Duccio Demetrio, professore di filosofia dell’educazione all’Università di Milano Bicocca, promuove la scrittura come terapia, come ricerca di sé per curare il vuoto interiore. Sembra che Gabriele Abrate (insegnante), Lucia Borio (psicometrista) ed Elvio Mattalia (educatore e insegnante) abbiano seguito alla lettera le idee dell’accademico, perché dal loro libro – dedicato ai primi decenni di vita del centro di riabilitazione Giovanni Ferrero – emerge così tanto cuore, così tanta anima, da eclissare ogni scopo di lucro, ogni desiderio di gloria. Tutti insieme sotto un unico cielo. L’isituto Ferrero dall’inizio al 1988 è un titolo emblematico che distrugge le diversità. “Tutti” sono sia coloro che si impegnarono per migliorare la condizione di vita degli ospiti dell’ente – fondato da Ottavia Amerio Ferrero nel 1958 – sia gli stessi ragazzi “educati” con i quali insegnanti, specialisti ed educatori instauravano rapporti costruttivi e di crescita reciproca. Ecco il “cielo”, metafora di relazione, grigio e sterile o limpido e ricco di colore.

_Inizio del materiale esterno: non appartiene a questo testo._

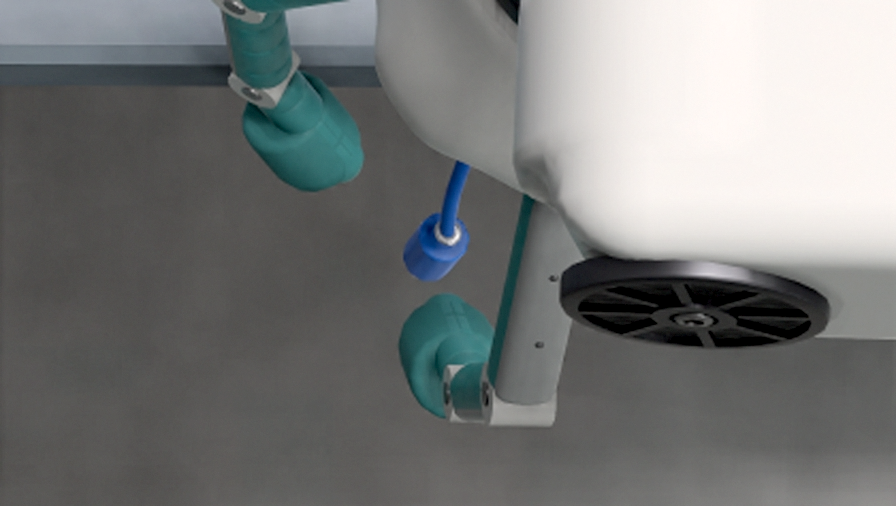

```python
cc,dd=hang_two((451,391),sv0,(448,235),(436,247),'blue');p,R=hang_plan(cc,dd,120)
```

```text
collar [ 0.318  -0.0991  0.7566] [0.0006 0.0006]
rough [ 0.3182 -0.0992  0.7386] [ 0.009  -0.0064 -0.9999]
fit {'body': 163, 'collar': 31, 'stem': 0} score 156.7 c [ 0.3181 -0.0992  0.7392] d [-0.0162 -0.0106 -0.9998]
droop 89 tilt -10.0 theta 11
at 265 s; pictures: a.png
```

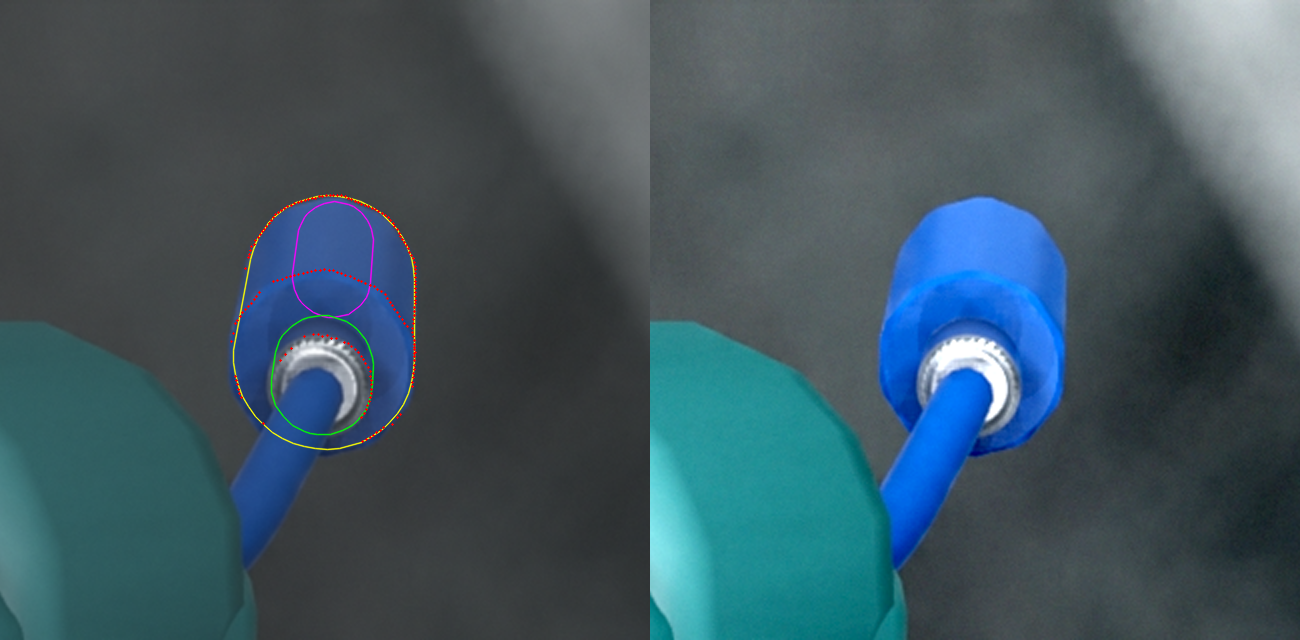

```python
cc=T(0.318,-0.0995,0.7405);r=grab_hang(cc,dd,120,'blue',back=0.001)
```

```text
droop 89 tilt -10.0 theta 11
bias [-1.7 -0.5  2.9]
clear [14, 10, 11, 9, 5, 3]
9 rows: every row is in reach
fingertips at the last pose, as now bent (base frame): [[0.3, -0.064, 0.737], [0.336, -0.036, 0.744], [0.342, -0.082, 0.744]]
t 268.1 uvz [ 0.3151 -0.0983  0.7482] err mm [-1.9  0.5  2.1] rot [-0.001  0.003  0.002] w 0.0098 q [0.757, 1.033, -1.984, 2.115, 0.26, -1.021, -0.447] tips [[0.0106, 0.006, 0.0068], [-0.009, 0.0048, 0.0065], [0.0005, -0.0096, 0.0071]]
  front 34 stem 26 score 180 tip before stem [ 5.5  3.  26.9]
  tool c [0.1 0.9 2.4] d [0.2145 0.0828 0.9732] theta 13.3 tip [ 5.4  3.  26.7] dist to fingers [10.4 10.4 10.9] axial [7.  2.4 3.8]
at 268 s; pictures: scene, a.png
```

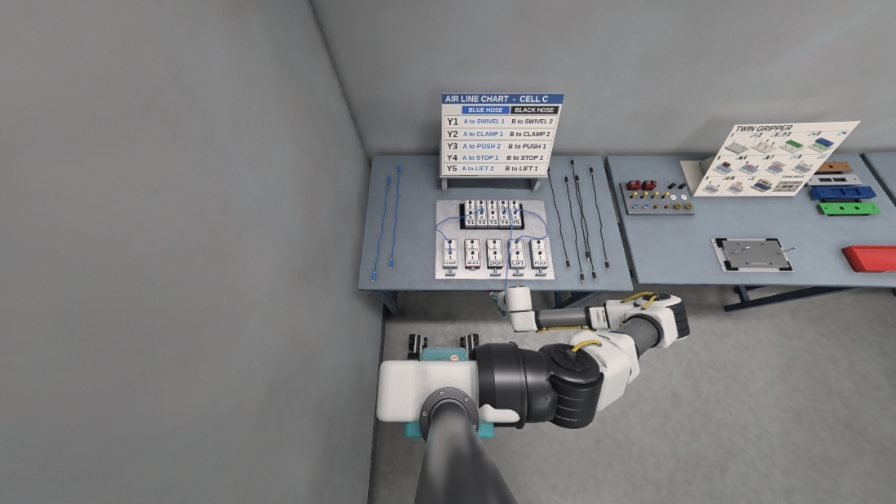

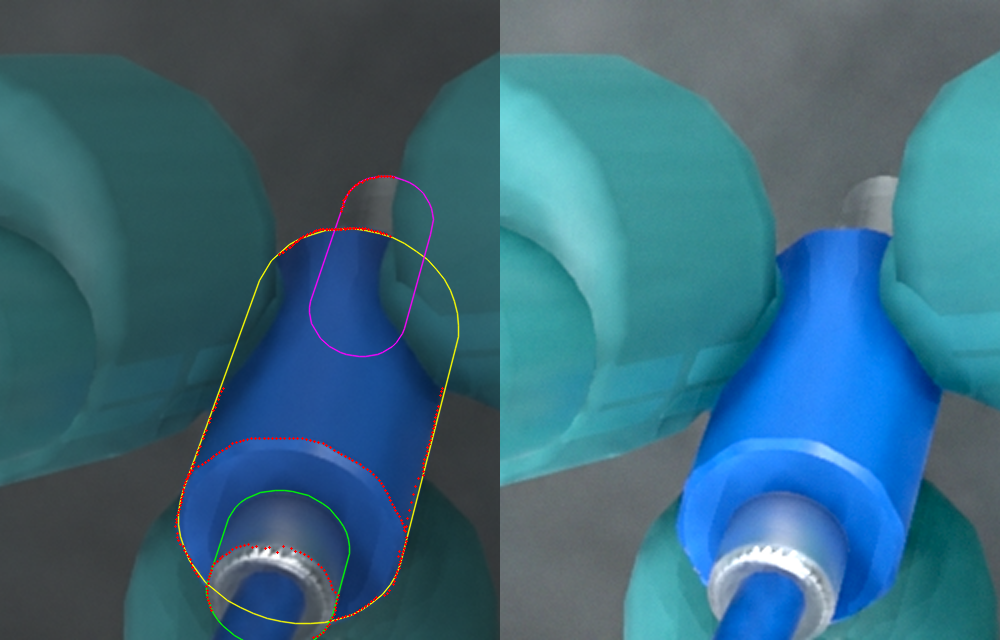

La storia finisce nell’88, con l’addio della direttrice Anna Maria Bruno. I tre autori, dagli anni ’60 sono stati colleghi all’Istituto. Terminata la loro esperienza alla fine degli anni Ottanta, nasce il vuoto, ferita profonda: seguono anni di silenzio in cui le esperienze, le amicizie e i dolori vissuti con i ragazzi e con i bambini sono sepolti dalla vita forse un po’ troppo frenetica. Ma tutto ritorna, e a distanza di vent’anni i sentimenti e le sensazioni riemergono spontaneamente. «Raccogliere le testimonianze di chi, insieme a noi, sognava un mondo più sensibile non è stato semplicemente un lavoro, la spinta è arrivata dal profondo», spiega con pacatezza Abrate. «Lucia, Elvio ed io compariamo poco tra le pagine, l’autostima in questo libro c’entra poco. Abbiamo preferito far parlare chi con noi ha vissuto attimi intensi; i racconti delle attività ricreative con i bambini, dei pasti, e delle notti insonni sono il fulcro del testo». Perché si sa, sono i momenti quotidiani, i piccoli dettagli a rendere vera e viva una storia.
«Non esistevano chiavi all’Istituto, ogni porta, qualsiasi porta, era sempre aperta», aggiunge il professore che, malinconico, sorride. All’interno del libro non è posta attenzione sullo scandalo finanziario che ha colpito l’istituto Ferrero nel decennio 2000, come a sottolineare la distanza tra coloro i quali vivevano in prima persona la vita in Istituto e il mondo dell’amministrazione. Con prefazione di don Valentino Vaccaneo, il libro è autoprodotto. Il ricavato sarà devoluto al progetto di teatro nelle scuole, in memoria di Dino Lavagna, educatore dell’istituto Ferrero nonché promotore della cultura tra i giovani albesi. Il libro scritto a tre mani sarà presentato martedì 27 marzo, alle 17.30, nella sala Sirio della fondazione Ferrero, in strada di mezzo.